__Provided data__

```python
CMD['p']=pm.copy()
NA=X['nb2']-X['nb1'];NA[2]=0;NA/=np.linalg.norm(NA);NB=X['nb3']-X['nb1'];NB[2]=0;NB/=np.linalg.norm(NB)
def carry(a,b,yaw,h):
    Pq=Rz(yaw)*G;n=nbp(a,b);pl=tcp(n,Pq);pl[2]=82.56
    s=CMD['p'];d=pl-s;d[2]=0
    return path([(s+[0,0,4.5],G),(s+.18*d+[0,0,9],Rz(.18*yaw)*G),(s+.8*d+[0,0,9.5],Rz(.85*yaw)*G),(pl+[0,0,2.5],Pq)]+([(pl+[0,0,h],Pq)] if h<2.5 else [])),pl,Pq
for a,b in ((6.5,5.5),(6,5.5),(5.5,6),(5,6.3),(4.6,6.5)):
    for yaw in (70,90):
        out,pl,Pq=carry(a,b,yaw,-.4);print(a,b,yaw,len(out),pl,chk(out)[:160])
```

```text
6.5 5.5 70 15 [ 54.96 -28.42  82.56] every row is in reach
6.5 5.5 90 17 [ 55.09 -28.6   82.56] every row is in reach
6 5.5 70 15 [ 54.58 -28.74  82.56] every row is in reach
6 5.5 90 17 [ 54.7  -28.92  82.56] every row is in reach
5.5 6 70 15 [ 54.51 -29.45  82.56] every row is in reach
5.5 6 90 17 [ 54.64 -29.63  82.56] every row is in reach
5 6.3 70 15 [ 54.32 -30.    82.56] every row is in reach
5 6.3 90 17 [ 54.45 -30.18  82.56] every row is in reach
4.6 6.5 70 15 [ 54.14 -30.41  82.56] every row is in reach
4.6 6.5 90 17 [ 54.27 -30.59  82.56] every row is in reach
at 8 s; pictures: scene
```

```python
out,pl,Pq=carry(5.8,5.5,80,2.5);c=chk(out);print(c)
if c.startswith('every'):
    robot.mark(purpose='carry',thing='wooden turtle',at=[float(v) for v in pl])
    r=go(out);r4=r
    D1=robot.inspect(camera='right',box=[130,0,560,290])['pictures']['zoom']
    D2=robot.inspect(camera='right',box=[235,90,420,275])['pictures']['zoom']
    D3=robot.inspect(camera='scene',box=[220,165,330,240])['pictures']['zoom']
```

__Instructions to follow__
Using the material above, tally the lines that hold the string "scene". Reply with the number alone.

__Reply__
2